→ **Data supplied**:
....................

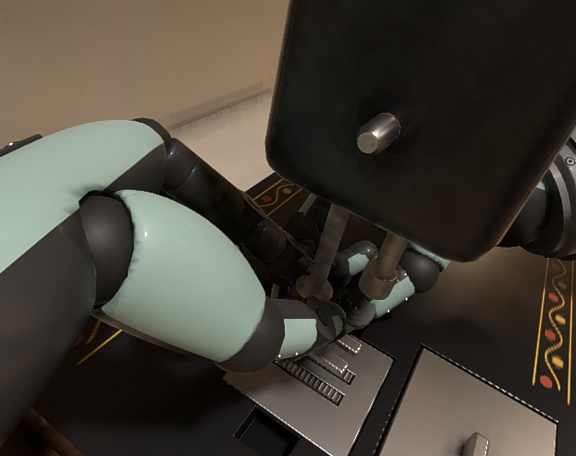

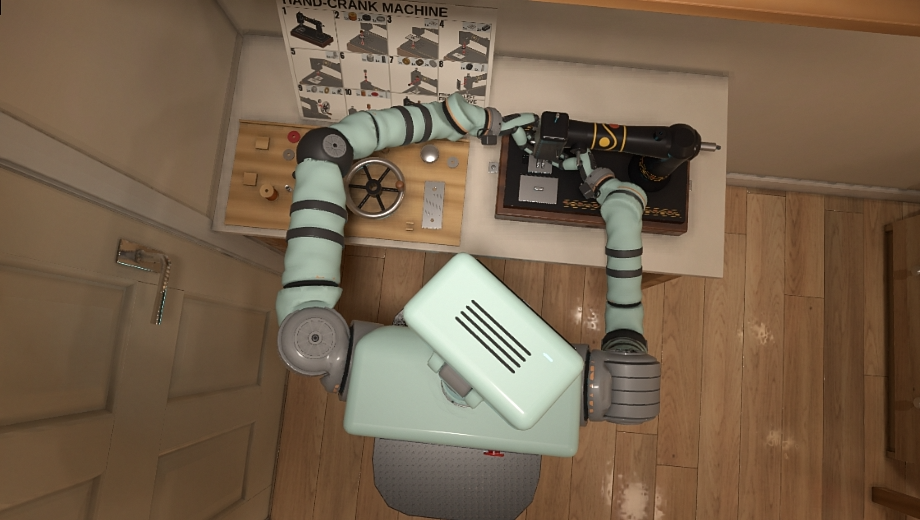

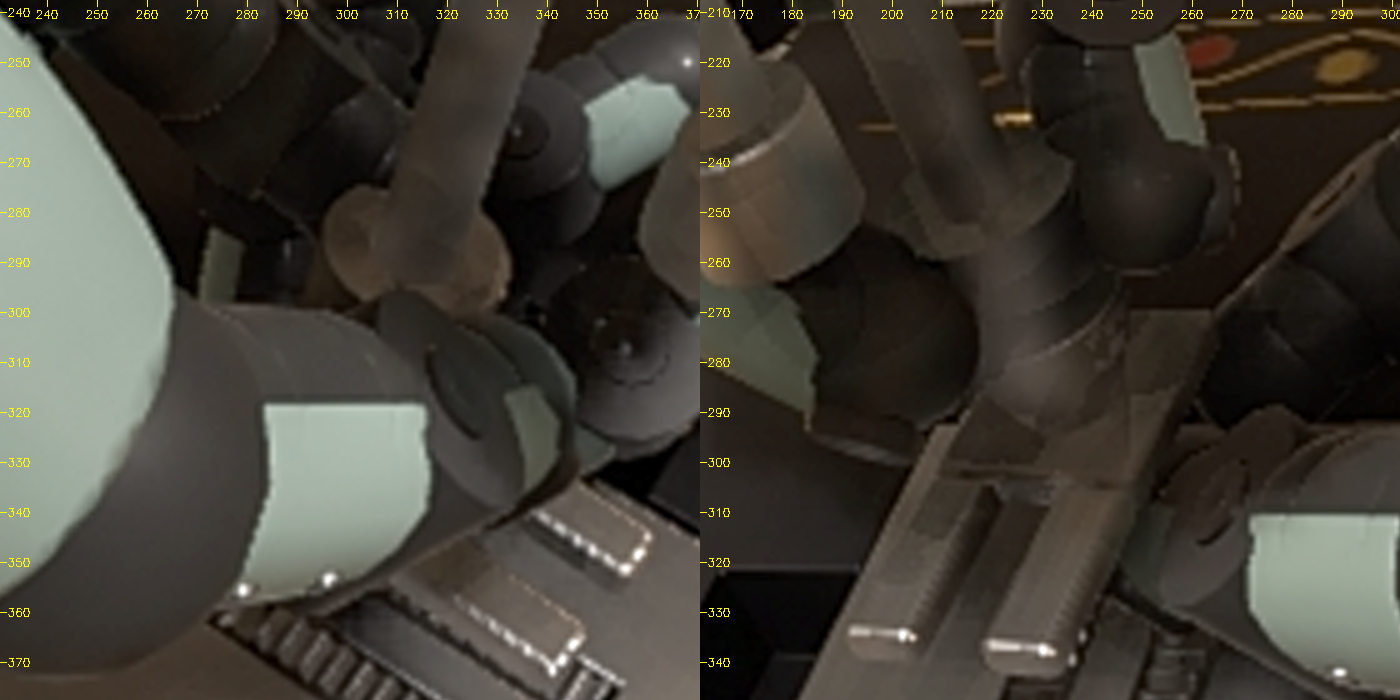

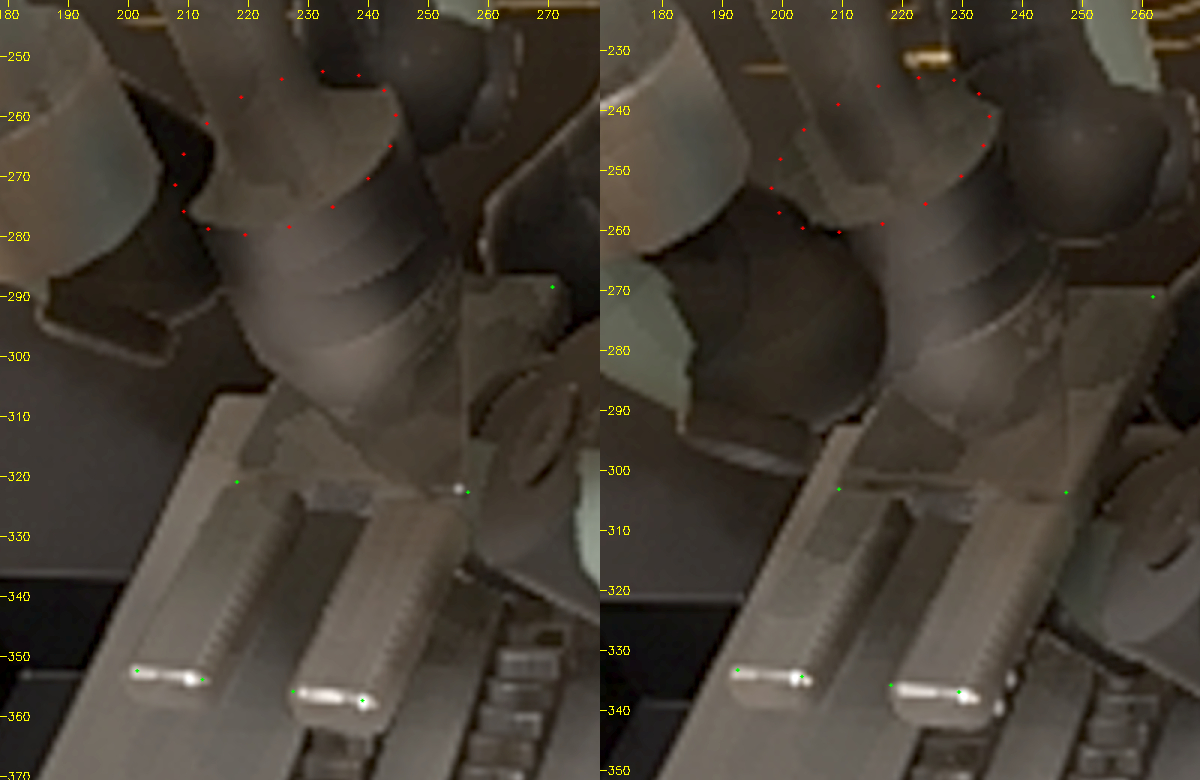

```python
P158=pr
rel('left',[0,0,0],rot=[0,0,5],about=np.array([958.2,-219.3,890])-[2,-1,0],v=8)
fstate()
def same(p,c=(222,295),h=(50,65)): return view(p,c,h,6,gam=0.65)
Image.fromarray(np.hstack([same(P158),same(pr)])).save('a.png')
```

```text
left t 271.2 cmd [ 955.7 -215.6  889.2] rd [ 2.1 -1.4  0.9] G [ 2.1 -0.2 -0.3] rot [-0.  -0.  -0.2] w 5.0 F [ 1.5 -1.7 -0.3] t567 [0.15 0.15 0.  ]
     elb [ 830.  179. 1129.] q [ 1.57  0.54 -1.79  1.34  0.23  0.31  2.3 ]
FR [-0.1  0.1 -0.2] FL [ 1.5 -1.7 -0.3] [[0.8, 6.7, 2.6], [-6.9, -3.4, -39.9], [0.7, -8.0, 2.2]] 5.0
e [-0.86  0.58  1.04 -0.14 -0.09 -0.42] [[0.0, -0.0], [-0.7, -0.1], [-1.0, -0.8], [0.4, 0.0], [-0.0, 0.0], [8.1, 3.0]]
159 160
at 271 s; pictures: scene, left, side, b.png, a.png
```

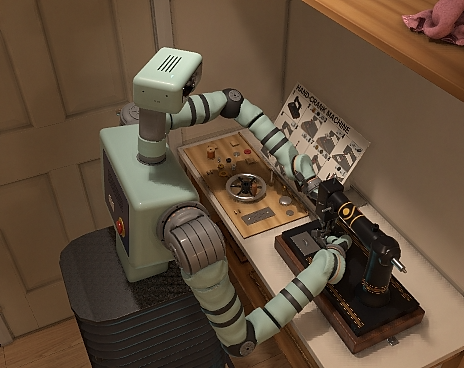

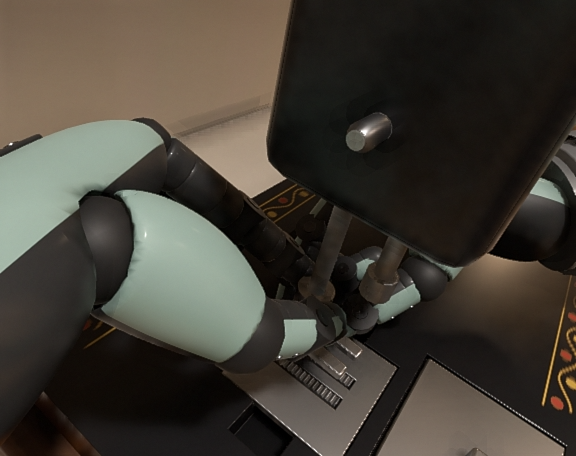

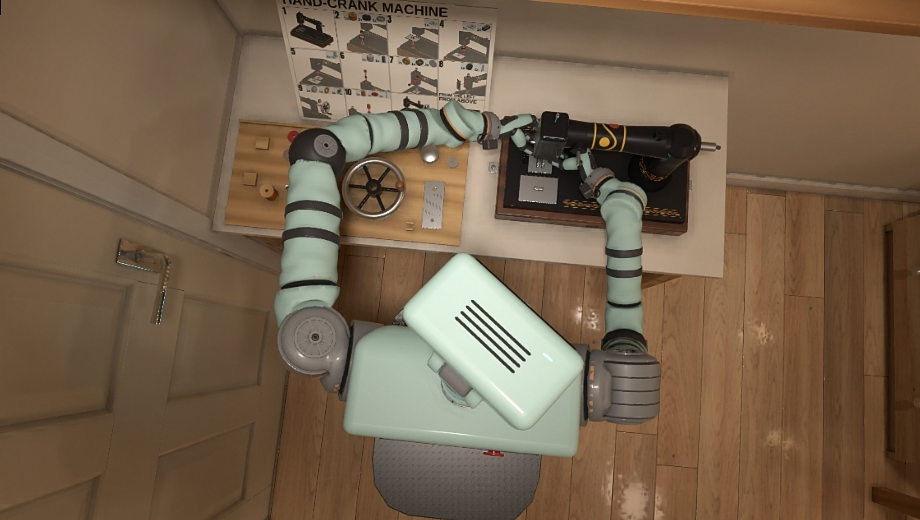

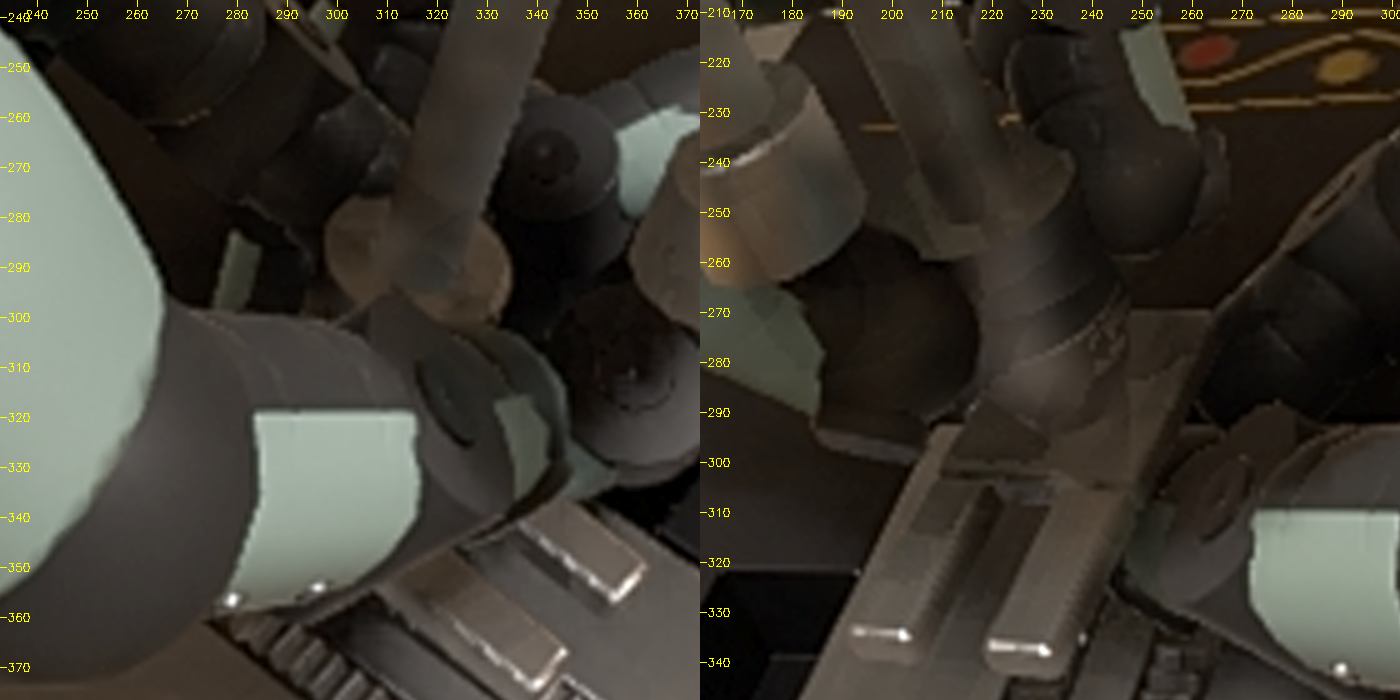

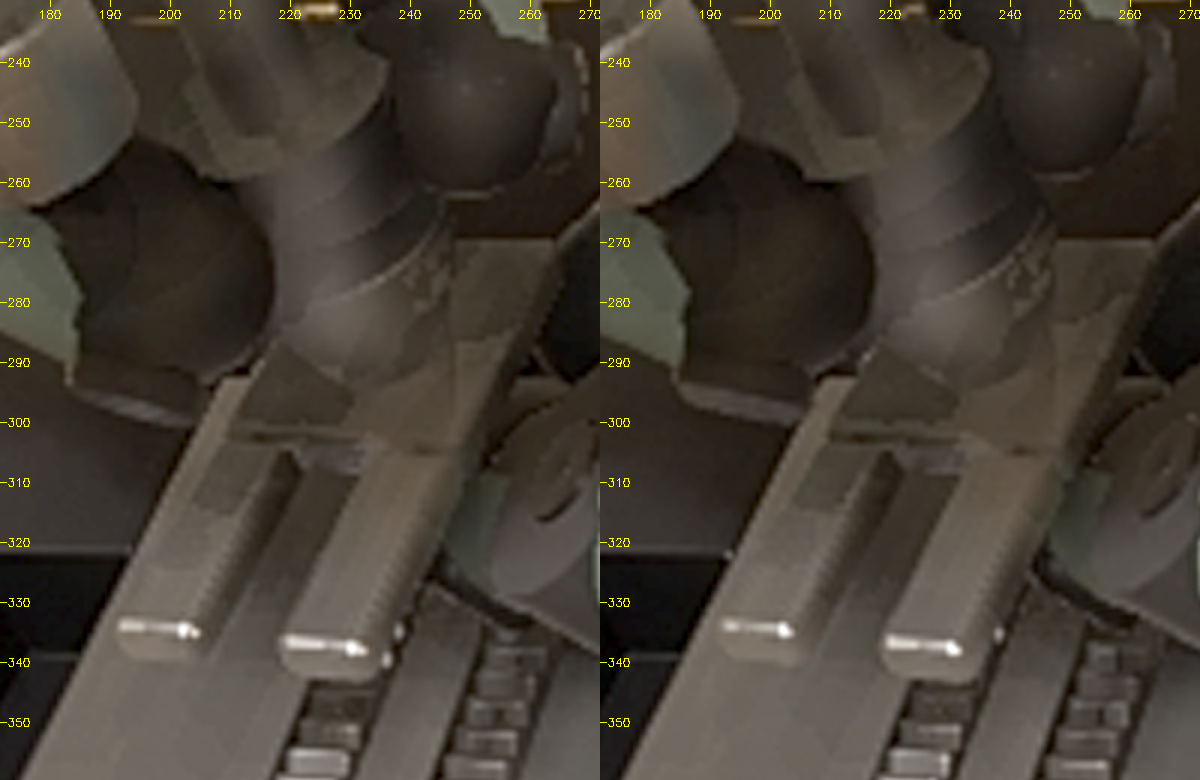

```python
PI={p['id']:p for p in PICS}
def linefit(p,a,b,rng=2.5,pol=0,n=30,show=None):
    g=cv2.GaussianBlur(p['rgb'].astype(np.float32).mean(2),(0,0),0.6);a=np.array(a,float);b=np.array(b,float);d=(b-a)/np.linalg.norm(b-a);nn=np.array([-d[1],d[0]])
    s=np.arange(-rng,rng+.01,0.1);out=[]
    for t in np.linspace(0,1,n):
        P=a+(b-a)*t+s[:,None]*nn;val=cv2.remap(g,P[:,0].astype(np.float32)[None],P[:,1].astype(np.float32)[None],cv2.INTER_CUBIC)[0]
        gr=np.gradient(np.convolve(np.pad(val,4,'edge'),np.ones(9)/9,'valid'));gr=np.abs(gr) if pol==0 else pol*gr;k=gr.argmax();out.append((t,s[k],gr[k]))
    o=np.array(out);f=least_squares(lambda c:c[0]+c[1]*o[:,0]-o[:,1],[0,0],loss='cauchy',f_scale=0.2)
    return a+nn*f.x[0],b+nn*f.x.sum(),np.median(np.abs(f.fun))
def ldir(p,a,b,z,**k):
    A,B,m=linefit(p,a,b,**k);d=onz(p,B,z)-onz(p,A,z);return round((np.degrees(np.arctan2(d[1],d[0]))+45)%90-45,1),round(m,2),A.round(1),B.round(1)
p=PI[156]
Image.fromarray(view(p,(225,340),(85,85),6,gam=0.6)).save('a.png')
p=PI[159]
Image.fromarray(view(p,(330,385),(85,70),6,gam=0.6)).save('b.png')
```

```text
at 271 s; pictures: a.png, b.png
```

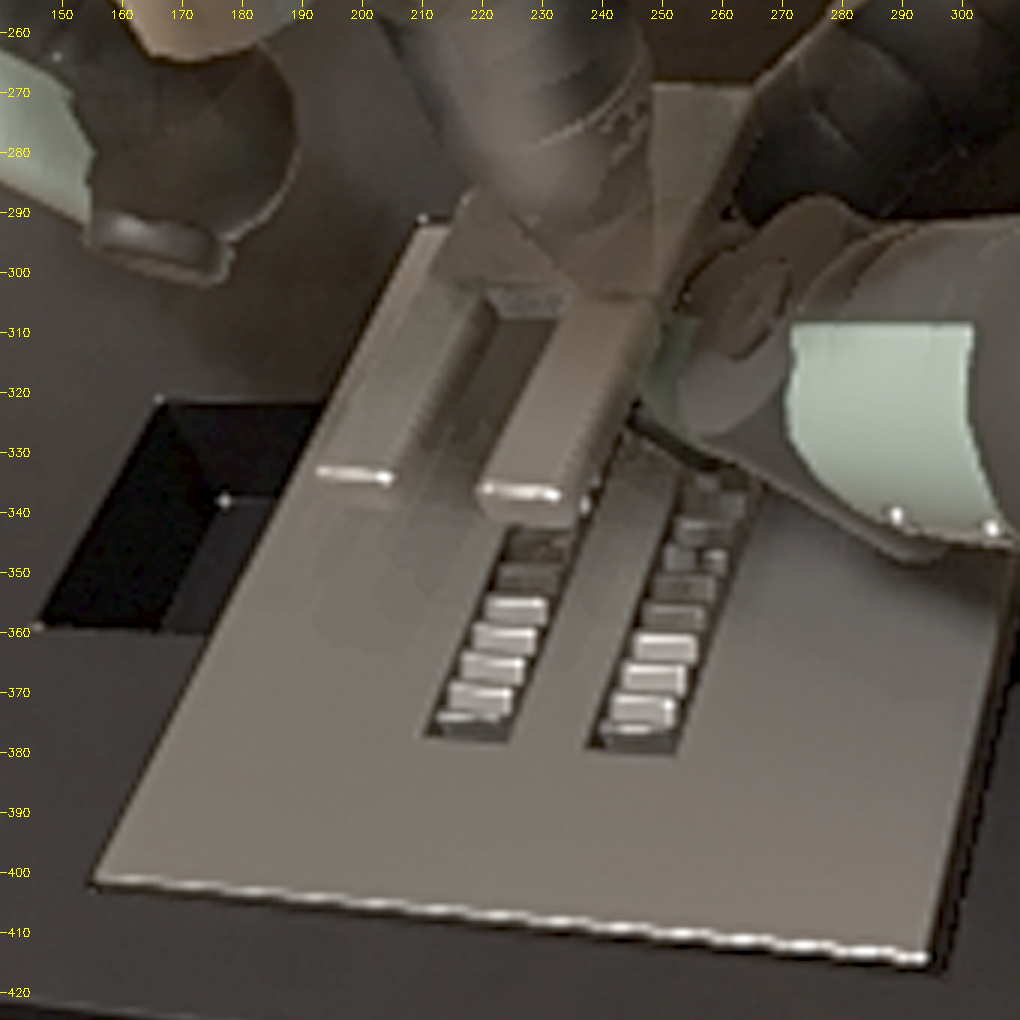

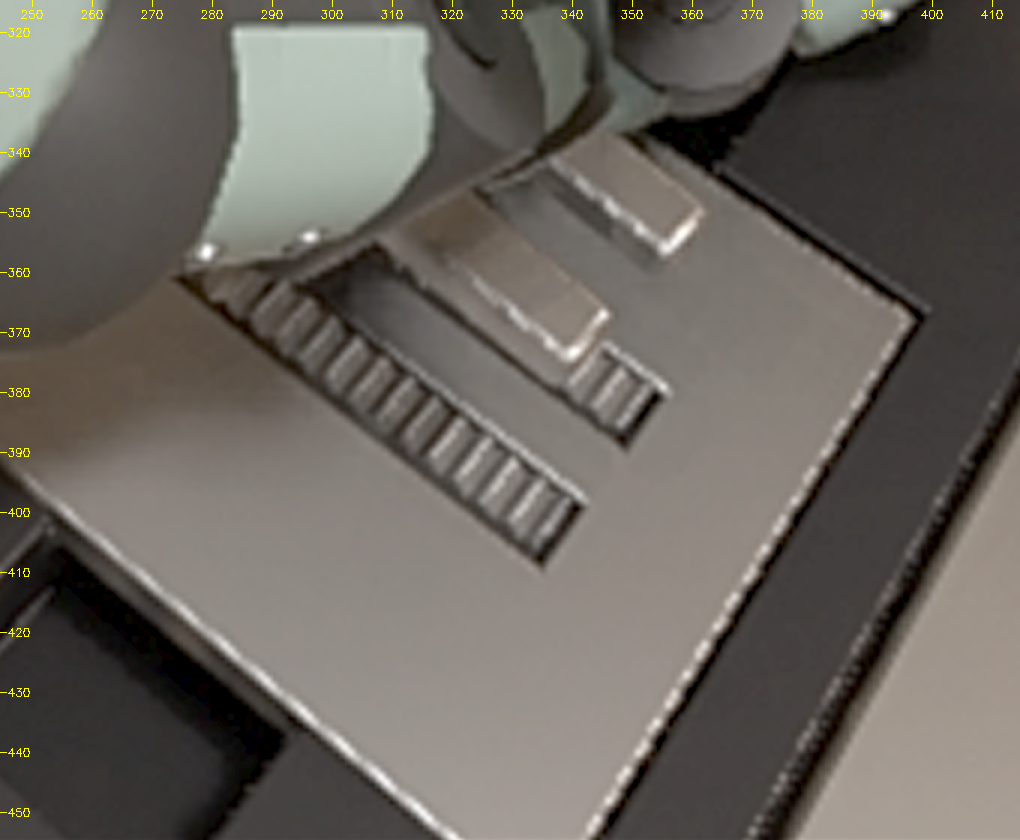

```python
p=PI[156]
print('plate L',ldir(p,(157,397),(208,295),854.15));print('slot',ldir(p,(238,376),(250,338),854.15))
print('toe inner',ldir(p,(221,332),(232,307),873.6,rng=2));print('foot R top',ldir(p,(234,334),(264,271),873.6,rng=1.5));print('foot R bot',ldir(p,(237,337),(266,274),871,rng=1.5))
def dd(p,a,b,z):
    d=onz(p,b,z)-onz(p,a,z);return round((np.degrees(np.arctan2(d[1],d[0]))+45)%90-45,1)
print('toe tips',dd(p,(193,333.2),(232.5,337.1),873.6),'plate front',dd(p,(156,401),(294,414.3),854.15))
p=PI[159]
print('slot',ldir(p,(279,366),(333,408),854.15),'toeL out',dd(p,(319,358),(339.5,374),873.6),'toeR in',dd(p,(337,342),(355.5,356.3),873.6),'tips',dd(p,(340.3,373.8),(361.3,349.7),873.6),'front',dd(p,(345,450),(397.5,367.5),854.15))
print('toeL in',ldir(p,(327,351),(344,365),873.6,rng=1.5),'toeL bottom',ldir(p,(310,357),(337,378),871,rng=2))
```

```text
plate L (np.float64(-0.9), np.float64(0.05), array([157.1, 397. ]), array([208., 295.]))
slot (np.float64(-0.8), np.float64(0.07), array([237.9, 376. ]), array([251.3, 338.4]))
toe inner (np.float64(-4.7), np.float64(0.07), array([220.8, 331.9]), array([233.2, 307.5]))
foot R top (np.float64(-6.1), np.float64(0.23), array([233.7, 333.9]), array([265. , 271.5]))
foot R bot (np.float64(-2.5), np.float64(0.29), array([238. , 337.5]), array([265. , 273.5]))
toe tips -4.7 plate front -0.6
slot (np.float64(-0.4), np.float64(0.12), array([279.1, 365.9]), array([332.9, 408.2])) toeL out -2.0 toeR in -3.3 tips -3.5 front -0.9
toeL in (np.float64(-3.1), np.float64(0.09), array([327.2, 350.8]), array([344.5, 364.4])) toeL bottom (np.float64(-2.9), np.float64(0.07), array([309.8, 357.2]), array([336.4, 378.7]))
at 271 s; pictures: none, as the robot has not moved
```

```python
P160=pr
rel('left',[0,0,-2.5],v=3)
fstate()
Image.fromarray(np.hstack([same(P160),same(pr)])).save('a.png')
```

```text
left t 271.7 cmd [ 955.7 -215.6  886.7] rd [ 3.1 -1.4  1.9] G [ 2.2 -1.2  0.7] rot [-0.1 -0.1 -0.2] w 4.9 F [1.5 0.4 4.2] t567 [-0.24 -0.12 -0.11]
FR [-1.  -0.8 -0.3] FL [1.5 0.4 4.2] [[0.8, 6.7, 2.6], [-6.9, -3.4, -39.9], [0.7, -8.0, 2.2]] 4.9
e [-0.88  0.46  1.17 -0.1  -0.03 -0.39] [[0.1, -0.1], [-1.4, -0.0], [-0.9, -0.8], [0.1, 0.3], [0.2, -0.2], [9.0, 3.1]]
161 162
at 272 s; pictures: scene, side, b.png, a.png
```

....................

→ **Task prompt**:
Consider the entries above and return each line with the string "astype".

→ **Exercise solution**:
    g=cv2.GaussianBlur(p['rgb'].astype(np.float32).mean(2),(0,0),0.6);a=np.array(a,float);b=np.array(b,float);d=(b-a)/np.linalg.norm(b-a);nn=np.array([-d[1],d[0]])
        P=a+(b-a)*t+s[:,None]*nn;val=cv2.remap(g,P[:,0].astype(np.float32)[None],P[:,1].astype(np.float32)[None],cv2.INTER_CUBIC)[0]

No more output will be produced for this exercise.